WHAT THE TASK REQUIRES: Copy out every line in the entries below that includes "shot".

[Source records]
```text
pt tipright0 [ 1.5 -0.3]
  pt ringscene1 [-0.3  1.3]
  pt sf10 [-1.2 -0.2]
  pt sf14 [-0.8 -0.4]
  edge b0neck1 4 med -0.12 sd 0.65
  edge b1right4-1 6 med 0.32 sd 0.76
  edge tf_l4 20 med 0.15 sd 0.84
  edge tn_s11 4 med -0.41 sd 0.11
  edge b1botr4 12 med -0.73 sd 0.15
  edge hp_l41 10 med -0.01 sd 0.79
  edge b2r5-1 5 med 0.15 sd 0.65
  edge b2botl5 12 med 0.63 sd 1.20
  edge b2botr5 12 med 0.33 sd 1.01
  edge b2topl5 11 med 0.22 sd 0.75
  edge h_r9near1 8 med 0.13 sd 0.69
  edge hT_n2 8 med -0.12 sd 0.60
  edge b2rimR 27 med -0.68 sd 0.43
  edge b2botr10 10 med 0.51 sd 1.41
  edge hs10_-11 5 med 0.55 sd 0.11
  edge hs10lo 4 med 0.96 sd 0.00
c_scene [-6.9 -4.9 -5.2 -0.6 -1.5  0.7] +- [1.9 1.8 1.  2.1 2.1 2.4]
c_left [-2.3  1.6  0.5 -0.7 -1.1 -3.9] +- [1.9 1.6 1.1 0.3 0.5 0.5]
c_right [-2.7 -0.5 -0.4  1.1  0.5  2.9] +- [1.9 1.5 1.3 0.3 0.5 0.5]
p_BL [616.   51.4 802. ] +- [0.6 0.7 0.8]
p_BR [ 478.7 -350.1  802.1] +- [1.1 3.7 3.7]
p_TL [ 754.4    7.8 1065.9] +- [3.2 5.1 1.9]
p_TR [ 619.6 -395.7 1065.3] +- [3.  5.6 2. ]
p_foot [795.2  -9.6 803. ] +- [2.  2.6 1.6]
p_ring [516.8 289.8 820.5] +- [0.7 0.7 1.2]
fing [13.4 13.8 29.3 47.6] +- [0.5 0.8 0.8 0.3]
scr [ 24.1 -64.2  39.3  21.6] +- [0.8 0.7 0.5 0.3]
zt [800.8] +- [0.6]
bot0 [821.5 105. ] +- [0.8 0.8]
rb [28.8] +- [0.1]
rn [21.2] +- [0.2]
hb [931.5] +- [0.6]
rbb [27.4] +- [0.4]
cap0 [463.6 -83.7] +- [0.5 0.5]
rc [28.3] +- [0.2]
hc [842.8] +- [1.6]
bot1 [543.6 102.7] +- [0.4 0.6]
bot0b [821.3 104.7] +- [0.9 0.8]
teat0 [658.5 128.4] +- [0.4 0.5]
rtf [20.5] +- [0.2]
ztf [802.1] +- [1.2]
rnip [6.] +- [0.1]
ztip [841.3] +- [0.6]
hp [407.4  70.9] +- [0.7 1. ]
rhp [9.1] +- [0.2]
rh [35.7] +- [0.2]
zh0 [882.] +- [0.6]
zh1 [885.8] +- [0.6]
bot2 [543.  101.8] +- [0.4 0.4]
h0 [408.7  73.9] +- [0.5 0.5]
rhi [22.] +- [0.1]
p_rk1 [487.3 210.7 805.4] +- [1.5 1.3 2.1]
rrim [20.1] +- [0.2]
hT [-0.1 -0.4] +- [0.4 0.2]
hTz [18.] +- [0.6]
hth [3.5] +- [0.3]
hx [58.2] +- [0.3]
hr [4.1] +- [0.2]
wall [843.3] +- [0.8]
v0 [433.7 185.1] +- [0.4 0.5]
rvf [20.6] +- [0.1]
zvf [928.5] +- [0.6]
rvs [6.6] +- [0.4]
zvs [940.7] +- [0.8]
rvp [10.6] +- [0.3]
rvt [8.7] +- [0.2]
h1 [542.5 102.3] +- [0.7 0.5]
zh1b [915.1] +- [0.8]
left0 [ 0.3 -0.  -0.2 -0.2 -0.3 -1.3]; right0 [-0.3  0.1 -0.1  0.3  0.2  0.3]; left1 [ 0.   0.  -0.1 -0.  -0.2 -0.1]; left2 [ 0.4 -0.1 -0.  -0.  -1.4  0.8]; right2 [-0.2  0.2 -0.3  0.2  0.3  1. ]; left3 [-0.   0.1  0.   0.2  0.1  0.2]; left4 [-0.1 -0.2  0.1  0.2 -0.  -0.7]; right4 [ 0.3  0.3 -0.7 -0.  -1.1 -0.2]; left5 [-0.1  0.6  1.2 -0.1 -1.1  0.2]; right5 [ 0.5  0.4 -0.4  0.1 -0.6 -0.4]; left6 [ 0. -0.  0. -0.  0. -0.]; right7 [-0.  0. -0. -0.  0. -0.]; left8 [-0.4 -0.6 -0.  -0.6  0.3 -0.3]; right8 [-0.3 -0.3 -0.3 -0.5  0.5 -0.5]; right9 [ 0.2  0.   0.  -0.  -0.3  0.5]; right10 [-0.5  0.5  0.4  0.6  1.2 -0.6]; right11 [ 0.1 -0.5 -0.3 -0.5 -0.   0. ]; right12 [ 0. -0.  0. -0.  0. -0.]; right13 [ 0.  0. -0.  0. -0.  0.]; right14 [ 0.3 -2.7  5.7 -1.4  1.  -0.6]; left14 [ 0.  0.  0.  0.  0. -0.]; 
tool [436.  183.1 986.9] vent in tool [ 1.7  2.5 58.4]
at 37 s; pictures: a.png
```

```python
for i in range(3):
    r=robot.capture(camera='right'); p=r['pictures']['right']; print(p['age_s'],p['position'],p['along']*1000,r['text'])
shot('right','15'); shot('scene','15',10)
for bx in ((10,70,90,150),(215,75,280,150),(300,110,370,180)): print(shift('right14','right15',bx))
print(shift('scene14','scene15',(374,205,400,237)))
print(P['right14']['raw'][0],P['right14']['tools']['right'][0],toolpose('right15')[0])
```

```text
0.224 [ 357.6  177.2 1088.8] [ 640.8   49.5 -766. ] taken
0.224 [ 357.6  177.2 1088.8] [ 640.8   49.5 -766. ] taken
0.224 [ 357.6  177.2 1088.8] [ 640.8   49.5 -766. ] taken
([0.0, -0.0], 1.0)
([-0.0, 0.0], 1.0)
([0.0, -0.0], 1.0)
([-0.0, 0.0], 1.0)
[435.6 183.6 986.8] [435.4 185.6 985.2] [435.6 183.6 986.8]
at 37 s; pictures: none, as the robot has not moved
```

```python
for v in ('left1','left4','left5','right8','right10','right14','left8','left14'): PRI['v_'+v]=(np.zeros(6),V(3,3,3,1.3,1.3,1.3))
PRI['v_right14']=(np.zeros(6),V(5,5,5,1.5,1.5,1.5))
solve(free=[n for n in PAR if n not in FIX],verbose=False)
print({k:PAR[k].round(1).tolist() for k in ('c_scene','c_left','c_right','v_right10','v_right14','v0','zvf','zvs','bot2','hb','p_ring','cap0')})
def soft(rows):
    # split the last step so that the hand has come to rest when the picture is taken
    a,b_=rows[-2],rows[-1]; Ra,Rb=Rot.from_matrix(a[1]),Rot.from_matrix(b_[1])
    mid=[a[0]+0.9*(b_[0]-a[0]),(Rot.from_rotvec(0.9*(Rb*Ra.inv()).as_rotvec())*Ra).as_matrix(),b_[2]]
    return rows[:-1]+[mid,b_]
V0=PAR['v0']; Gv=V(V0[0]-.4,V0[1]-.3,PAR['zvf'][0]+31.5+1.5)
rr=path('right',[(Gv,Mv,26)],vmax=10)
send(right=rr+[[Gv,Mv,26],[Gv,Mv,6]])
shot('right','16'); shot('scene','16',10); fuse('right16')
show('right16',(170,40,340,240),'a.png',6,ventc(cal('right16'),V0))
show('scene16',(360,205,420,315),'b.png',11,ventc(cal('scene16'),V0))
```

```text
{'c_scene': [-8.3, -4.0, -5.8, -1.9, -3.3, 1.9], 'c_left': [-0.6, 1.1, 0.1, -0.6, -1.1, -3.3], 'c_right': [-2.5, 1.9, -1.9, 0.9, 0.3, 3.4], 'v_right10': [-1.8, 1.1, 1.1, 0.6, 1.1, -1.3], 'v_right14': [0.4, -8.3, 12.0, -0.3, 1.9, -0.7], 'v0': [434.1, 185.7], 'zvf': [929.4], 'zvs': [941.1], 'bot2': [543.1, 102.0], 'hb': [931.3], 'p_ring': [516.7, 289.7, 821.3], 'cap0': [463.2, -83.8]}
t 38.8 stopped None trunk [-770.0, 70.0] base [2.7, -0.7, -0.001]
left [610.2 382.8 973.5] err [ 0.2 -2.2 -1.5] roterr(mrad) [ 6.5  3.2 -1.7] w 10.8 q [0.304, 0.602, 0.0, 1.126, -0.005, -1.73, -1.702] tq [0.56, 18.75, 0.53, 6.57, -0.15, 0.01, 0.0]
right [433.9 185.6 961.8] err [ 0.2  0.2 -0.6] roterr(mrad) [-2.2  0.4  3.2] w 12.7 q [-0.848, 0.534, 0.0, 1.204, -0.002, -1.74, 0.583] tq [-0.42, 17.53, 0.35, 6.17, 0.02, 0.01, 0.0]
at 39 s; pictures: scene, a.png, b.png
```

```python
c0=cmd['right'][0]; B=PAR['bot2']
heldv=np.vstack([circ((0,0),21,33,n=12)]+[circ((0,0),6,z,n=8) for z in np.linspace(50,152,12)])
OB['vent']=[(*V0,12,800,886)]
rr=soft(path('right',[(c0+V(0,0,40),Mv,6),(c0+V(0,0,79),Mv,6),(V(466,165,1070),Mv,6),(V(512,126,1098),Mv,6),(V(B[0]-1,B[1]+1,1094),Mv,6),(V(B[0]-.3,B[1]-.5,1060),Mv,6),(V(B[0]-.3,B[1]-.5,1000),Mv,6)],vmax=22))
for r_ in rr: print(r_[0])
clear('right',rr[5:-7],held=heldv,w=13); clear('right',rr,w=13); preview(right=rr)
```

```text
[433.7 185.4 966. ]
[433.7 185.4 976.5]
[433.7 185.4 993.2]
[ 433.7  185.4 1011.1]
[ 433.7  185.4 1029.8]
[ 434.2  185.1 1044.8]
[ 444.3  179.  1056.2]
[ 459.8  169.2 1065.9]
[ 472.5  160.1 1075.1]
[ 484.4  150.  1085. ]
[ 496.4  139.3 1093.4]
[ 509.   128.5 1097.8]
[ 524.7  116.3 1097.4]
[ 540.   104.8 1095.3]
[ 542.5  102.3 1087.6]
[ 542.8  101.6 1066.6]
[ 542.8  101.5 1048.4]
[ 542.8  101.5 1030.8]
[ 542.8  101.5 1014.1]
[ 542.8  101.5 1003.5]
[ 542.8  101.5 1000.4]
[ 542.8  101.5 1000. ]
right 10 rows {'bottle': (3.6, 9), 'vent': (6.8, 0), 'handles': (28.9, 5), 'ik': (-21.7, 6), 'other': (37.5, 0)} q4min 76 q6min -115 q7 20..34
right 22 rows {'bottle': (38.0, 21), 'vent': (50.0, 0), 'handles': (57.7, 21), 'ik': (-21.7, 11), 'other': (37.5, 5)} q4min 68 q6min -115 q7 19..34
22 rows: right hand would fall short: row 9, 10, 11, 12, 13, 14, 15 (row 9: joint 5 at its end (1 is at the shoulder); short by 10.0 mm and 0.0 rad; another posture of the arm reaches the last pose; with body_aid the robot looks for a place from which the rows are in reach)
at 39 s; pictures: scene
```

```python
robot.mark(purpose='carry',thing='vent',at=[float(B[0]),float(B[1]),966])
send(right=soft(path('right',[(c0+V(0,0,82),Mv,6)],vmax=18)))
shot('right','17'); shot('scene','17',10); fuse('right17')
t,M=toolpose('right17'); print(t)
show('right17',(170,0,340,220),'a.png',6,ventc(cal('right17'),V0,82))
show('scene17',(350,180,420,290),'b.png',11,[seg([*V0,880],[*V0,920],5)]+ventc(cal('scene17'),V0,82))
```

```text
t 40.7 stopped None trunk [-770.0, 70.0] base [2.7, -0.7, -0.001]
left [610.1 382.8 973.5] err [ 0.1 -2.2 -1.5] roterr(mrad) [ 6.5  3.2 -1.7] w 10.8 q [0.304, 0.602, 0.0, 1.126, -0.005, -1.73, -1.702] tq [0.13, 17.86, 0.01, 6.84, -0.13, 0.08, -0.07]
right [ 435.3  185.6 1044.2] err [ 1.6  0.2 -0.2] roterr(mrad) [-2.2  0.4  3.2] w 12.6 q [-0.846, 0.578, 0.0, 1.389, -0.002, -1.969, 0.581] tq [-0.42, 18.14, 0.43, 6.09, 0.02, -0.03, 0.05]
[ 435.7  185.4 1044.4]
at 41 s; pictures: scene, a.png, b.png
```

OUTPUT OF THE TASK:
shot('right','15'); shot('scene','15',10)
shot('right','16'); shot('scene','16',10); fuse('right16')
shot('right','17'); shot('scene','17',10); fuse('right17')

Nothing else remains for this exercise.